Don H. Hullman (Hullman) appeals from two orders of the district court granting partial summary judgment, Hullman v. Board of Trustees of Pratt Community College, 725 F.Supp. 1536 (D.Kan.1989), and summary judgment, Hullman v. Board of Trustees of Pratt Community College, 732 F.Supp. 91 (D.Kan.1990) in favor of the Board of Trustees (Board) of Pratt Community College (PCC). The relevant facts are set forth in detail at 725 F.Supp., pp. 1541-1544 and will be referred to only as necessary for our review.

Hullman was employed as one of PCC’s top administrators for a period of nine consecutive years pursuant to a series of written contracts. He was terminated in August, 1985. For several years immediately prior to his termination, Hullman held the position of Dean of Instruction, generally considered the top administrative position at PCC other than that of president.

In July, 1985, Hullman was reassigned to the newly created position of Dean of Continuing Education. Despite an annual salary increase of $2,600, Hullman considered the reassignment to be a demotion. On July 19, 1985, a contract for administrative services for 1985-1986, designating Hull-man’s position as Dean of Continuing Education, was delivered to Hullman. The contract was not signed by any Board representative.

On July 30, 1985, Hullman signed the contract and attached a memorandum which stated:

Enclosed herewith is the executed contract of employment with Pratt Community College for the 1985-86 academic year. Please be advised that I have signed this contract under protest, in that, in my opinion, it infringes upon my property interest in continued employment in my former position as Dean of Instruction. Execution of this contract should not be construed as a waiver of any rights I might have to retain the former position or to contest the reassignment.

(R., Yol. I, Tab 120, Exhibit A.)

The Board considered Hullman’s contract at a special meeting on August 6, 1985. During the meeting, attended by Hullman, the Board voted “to not accept the contract for administrative services of Dr. Don Hull-man with the conditions that have been imposed by attachment to the contract dated July 30, 1985.” (R., Vol. II, Tab 141, p. 10).

Hullman subsequently sued the Board alleging violation of the Civil Rights Act, 42 U.S.C. § 1983, in that his termination was a violation of his property interests and liberty rights under the Fourteenth Amendment (Count I), and in retaliation for his protest over his demotion in violation of his rights to free speech under the First Amendment (Count II). Hullman also alleged that the Board wrongfully terminated his contract. (Count III).

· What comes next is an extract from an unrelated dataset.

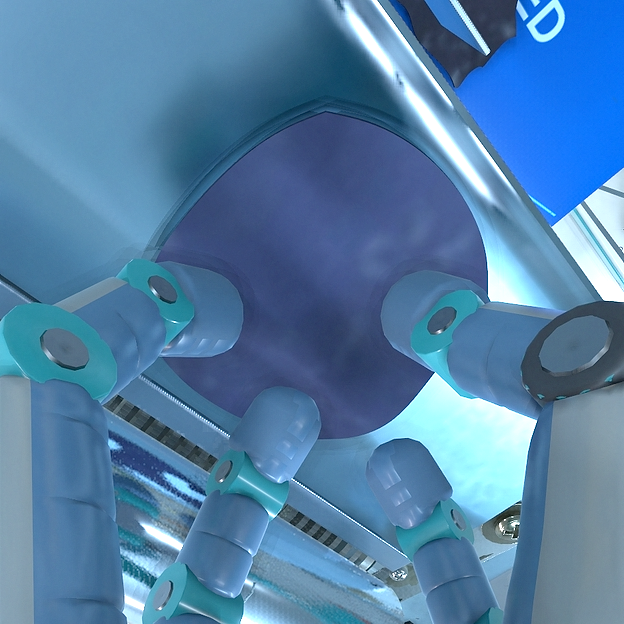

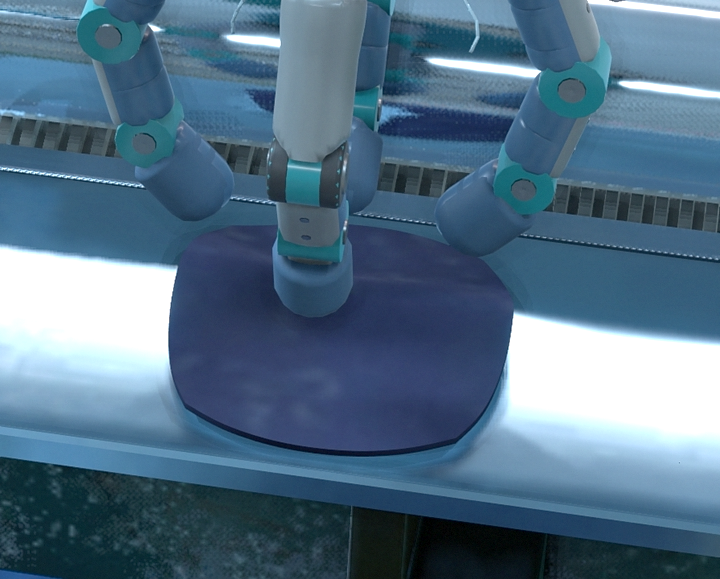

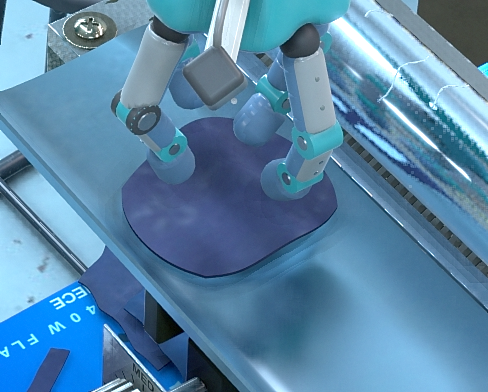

The pretrial order set forth “Plaintiff’s Contentions,” including:

Plaintiff also asserts that this termination amounted to a breach of his contract of employment for the 1985-86 school year and was carried out by defendants in retaliation for his exercise of the right of free speech and his peaceful and orderly protest about his reassignment and his desire to assert any rights he ‘might have’ to contest said reassignment, thus violating his rights under the First Amendment. (Emphasis supplied.)

(R., Vol. I, Tab 119 at p. 7).

Board moved for summary judgment alleging that “no genuine issue of material fact exists, and [that] defendant is entitled to judgment as a matter of law.” (R., Vol. I, Tab 120). In response, Hullman alleged, for the first time, that his reassignment and demotion were “an act of retaliation against him for his outspoken criticism of and disagreement with various inappropriate and, perhaps, illegal financial policies and practices at PCC.” (R., Vol. I, Tab 129 at p. 2).

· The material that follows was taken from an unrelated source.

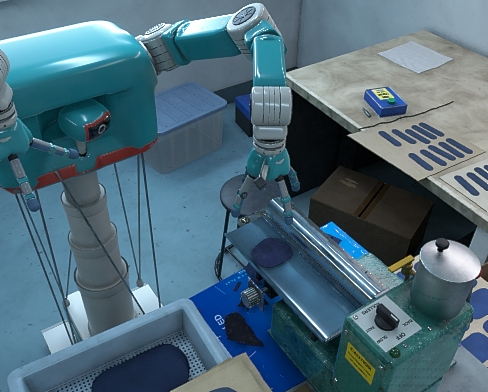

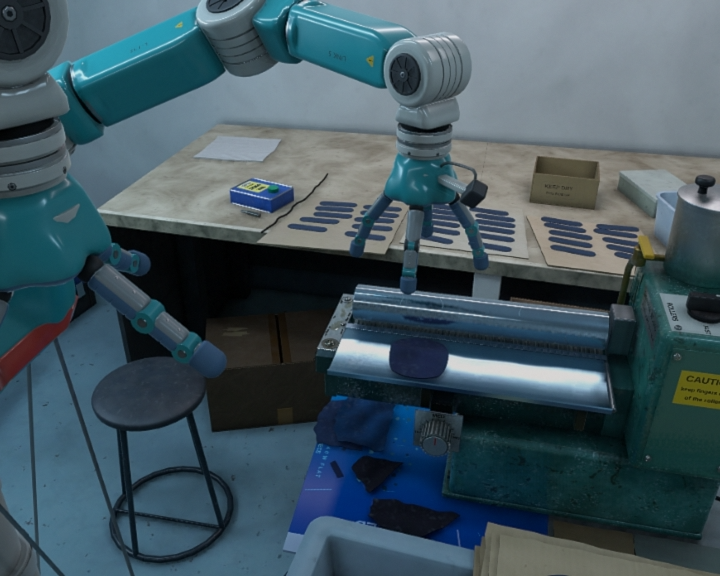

In granting partial summary judgment in favor of PCC, the court found:

In its original memorandum, the defendant understood plaintiff’s alleged protected speech to be his complaints over his reassignment to Dean of Continuing Education. Defendant’s understanding is consistent with a literal reading of the pretrial order in this case. (Emphasis supplied.)

725 F.Supp. at 1544.

Thereafter, the district court granted Board’s motion for summary judgment on all of Hullman’s claims except “as to plaintiff’s First Amendment claim on his criticisms and complaints of PCC’s financial practices.” 725 F.Supp. at 1553.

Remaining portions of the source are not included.